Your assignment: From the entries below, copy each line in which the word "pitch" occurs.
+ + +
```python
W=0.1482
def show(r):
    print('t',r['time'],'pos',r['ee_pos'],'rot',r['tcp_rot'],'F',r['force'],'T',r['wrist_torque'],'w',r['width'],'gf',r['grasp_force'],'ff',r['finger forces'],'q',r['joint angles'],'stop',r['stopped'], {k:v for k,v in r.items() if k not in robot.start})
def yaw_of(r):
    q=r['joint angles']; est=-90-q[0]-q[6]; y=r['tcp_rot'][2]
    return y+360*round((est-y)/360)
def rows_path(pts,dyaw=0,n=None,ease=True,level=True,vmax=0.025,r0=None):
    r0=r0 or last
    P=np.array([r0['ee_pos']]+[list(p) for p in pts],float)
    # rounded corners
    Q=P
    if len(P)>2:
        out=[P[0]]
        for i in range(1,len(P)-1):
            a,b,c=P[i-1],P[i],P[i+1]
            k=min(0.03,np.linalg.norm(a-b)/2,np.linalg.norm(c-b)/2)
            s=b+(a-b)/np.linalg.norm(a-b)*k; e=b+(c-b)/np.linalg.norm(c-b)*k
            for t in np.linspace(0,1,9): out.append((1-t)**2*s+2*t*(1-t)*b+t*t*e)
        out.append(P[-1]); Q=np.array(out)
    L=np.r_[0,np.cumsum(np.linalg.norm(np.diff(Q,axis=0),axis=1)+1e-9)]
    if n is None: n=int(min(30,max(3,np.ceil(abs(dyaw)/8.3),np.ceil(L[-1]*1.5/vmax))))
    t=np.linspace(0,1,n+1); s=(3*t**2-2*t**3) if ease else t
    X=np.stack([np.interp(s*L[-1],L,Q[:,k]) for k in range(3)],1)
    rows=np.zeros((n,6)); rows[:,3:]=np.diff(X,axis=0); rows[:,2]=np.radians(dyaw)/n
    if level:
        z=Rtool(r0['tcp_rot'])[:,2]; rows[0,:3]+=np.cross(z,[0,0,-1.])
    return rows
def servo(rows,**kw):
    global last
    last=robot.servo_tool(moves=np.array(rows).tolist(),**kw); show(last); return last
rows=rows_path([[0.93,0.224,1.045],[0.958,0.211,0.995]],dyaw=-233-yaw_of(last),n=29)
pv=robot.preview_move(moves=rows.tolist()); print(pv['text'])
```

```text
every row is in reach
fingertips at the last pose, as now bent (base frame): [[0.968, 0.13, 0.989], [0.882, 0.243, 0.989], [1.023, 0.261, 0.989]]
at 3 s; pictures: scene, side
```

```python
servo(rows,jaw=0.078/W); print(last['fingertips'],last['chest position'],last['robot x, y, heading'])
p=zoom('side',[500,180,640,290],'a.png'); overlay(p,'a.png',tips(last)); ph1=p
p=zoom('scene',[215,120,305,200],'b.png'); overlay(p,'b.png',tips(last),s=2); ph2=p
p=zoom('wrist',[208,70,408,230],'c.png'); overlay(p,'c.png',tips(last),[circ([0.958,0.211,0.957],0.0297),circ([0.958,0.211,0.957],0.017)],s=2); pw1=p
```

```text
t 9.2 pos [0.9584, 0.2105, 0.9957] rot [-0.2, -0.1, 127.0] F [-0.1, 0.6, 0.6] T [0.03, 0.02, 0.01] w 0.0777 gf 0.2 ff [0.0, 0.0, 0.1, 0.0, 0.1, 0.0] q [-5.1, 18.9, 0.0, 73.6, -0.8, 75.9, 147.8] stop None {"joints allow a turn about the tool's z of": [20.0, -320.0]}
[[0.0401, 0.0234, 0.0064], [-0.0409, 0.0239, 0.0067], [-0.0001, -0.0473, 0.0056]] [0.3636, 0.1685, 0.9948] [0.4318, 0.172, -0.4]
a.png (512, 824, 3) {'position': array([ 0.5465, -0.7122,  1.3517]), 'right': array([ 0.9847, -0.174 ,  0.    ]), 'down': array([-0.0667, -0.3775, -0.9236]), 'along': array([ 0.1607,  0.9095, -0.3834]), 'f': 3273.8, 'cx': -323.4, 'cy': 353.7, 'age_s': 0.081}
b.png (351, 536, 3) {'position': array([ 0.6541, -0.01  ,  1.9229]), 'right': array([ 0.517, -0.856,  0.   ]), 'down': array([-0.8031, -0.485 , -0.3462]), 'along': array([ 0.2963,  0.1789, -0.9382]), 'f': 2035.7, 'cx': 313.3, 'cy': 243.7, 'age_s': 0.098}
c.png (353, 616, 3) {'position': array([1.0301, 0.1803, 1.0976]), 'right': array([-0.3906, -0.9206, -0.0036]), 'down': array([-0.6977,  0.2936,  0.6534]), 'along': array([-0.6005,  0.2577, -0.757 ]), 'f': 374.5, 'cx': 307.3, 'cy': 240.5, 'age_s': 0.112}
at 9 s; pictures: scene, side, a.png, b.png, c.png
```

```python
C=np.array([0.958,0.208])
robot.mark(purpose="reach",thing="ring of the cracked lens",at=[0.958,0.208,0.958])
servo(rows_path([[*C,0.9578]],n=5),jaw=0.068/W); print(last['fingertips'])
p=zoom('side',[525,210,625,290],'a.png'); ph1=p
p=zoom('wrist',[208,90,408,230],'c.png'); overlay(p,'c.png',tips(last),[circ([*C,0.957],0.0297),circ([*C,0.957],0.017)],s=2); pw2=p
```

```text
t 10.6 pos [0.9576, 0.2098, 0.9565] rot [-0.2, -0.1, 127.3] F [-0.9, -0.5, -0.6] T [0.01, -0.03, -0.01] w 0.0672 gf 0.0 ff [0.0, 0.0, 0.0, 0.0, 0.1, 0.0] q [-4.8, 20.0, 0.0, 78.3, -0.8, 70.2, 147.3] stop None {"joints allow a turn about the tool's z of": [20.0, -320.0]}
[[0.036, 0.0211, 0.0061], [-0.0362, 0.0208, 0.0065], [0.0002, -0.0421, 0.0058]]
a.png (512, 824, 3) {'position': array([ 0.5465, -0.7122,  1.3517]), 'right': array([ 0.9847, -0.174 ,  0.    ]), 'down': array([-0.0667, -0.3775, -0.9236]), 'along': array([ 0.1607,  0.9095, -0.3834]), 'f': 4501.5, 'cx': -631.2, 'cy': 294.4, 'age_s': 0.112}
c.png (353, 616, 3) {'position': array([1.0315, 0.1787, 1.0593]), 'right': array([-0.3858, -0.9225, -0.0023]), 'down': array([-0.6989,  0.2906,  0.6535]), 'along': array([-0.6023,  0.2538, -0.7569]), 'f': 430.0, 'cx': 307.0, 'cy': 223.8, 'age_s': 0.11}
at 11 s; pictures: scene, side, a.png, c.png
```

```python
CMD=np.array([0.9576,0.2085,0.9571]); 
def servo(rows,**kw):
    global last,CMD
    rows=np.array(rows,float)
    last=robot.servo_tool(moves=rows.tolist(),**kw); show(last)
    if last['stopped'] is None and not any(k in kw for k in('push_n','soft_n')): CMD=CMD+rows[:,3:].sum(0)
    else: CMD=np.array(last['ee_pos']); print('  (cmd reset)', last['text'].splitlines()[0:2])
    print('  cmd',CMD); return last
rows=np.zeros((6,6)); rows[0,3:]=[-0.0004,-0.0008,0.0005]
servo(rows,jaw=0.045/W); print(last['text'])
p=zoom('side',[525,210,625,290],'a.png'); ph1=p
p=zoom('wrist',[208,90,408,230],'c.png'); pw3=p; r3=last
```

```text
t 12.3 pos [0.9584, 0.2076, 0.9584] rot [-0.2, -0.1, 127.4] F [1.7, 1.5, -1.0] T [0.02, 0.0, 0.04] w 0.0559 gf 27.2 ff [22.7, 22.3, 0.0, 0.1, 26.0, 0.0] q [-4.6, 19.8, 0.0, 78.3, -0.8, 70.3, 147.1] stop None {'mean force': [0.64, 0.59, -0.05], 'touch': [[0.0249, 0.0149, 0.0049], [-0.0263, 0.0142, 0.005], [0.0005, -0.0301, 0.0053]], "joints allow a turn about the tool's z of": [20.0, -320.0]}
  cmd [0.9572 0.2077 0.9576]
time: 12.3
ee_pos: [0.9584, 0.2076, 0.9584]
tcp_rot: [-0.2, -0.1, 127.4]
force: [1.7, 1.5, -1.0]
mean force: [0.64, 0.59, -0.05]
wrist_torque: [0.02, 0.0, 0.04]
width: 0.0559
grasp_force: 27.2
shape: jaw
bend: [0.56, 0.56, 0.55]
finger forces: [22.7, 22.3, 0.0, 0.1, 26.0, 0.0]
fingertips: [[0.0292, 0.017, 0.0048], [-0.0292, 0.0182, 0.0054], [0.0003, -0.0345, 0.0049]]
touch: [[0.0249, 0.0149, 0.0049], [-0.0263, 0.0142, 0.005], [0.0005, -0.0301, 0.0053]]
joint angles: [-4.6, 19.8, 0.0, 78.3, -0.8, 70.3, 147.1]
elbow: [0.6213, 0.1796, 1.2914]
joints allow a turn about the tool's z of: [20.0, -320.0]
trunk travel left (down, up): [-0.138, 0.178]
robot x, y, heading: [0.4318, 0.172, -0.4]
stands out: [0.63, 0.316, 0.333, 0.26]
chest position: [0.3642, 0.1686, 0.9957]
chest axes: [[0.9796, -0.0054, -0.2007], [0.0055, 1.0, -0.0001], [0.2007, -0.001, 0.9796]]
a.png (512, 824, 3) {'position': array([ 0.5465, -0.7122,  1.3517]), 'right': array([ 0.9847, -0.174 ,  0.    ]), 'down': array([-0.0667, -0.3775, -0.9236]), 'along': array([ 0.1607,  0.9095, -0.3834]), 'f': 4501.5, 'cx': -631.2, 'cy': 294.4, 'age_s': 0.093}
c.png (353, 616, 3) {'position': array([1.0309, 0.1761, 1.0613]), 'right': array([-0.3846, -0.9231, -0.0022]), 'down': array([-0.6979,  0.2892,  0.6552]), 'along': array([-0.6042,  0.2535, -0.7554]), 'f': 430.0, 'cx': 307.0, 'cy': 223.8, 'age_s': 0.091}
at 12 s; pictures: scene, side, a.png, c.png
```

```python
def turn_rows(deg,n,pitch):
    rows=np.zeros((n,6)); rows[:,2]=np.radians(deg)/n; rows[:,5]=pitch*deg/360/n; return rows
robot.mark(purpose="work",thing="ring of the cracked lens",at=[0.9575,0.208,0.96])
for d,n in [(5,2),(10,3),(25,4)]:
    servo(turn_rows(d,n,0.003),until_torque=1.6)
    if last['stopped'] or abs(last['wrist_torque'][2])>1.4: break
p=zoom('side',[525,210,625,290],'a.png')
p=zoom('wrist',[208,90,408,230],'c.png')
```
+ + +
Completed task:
def turn_rows(deg,n,pitch):
    rows=np.zeros((n,6)); rows[:,2]=np.radians(deg)/n; rows[:,5]=pitch*deg/360/n; return rows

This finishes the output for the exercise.